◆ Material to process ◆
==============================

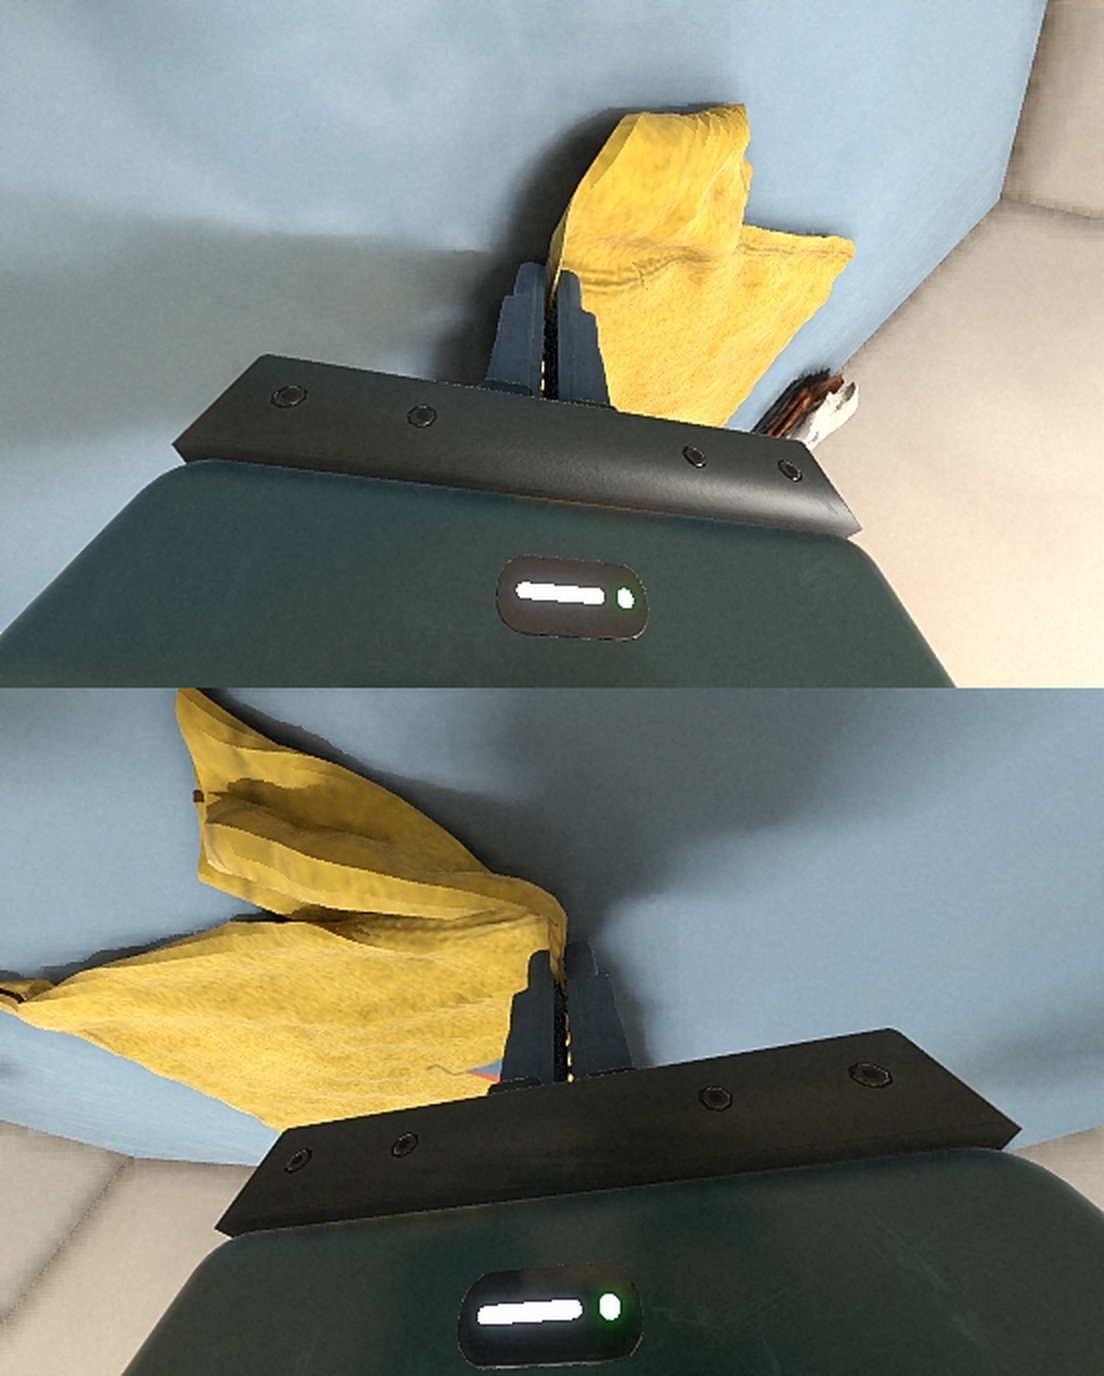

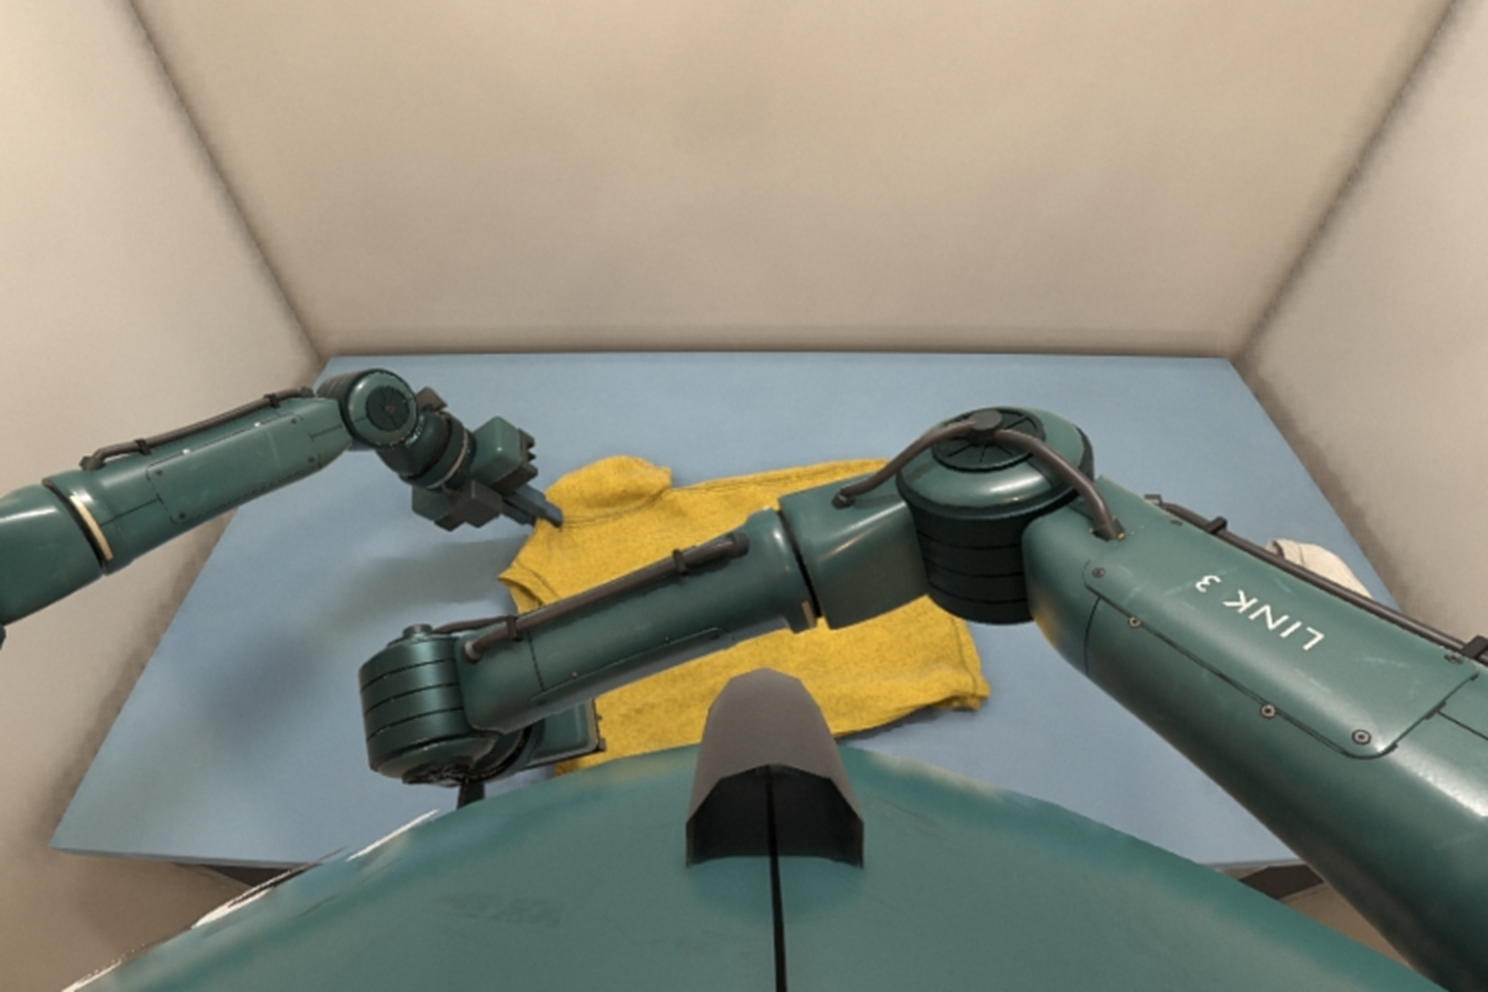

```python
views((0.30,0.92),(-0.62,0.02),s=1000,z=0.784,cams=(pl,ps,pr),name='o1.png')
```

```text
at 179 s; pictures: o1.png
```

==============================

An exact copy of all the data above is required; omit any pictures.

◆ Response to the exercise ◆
```python
views((0.30,0.92),(-0.62,0.02),s=1000,z=0.784,cams=(pl,ps,pr),name='o1.png')
```

```text
at 179 s; pictures: o1.png
```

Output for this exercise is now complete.